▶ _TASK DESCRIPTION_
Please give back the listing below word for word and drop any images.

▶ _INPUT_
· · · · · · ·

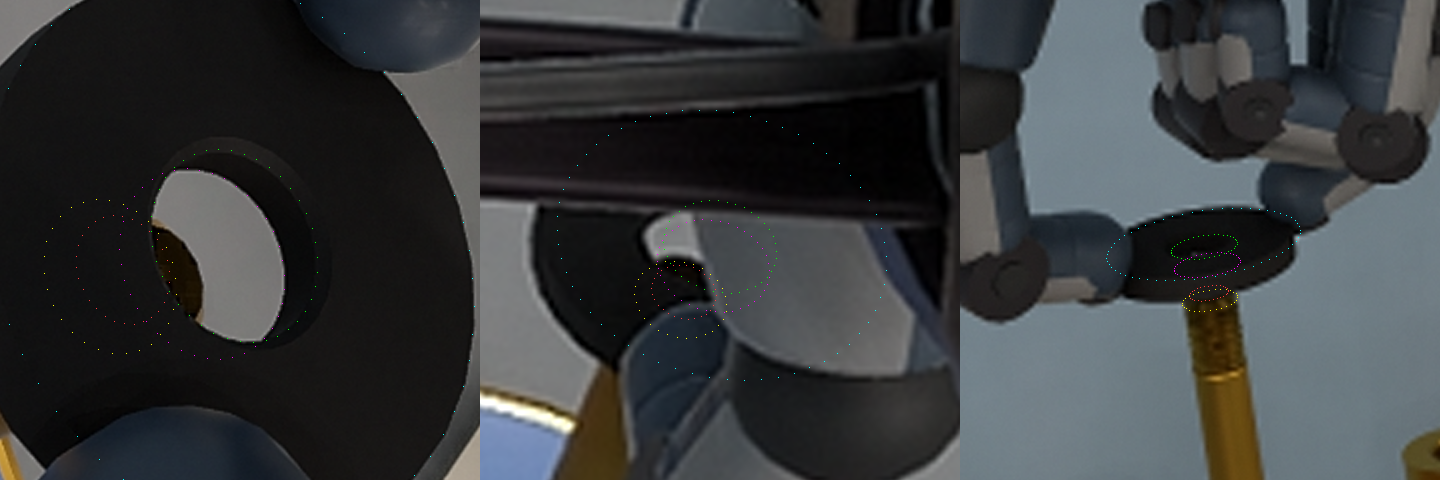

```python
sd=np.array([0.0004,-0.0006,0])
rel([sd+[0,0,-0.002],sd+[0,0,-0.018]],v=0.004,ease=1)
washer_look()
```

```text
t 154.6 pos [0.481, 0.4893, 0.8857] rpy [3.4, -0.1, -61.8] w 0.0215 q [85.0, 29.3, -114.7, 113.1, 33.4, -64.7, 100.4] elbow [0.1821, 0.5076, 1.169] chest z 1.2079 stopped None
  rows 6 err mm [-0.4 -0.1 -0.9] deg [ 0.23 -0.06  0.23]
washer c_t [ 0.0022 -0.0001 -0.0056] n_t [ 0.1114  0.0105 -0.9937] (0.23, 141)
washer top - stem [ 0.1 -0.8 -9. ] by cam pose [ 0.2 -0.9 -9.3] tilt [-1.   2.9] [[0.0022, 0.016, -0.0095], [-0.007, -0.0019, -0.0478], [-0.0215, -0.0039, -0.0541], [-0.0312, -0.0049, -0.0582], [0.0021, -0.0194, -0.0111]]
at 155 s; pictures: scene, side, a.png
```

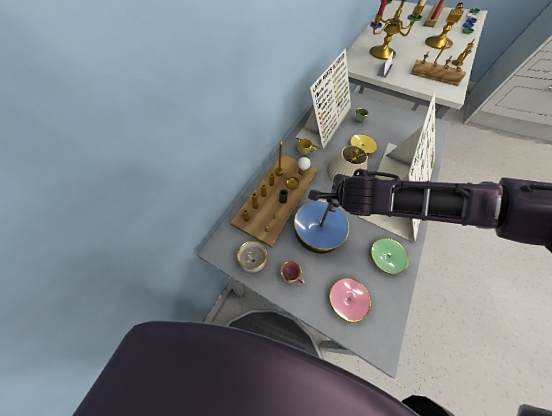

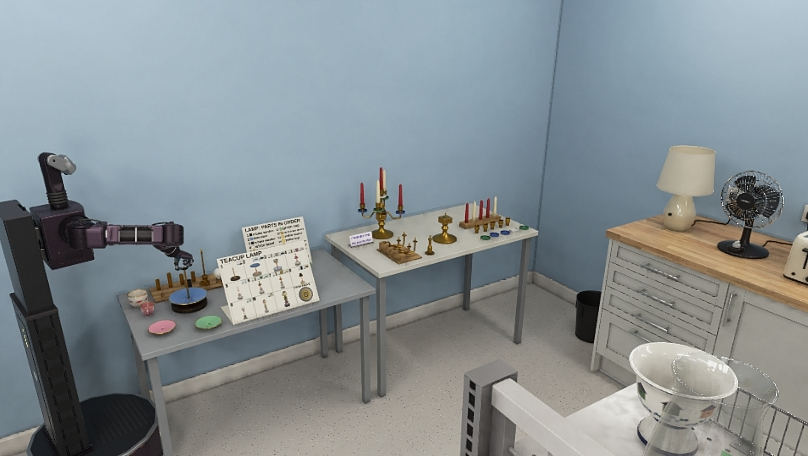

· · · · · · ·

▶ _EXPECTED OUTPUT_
```python
sd=np.array([0.0004,-0.0006,0])
rel([sd+[0,0,-0.002],sd+[0,0,-0.018]],v=0.004,ease=1)
washer_look()
```

```text
t 154.6 pos [0.481, 0.4893, 0.8857] rpy [3.4, -0.1, -61.8] w 0.0215 q [85.0, 29.3, -114.7, 113.1, 33.4, -64.7, 100.4] elbow [0.1821, 0.5076, 1.169] chest z 1.2079 stopped None
  rows 6 err mm [-0.4 -0.1 -0.9] deg [ 0.23 -0.06  0.23]
washer c_t [ 0.0022 -0.0001 -0.0056] n_t [ 0.1114  0.0105 -0.9937] (0.23, 141)
washer top - stem [ 0.1 -0.8 -9. ] by cam pose [ 0.2 -0.9 -9.3] tilt [-1.   2.9] [[0.0022, 0.016, -0.0095], [-0.007, -0.0019, -0.0478], [-0.0215, -0.0039, -0.0541], [-0.0312, -0.0049, -0.0582], [0.0021, -0.0194, -0.0111]]
at 155 s; pictures: scene, side, a.png
```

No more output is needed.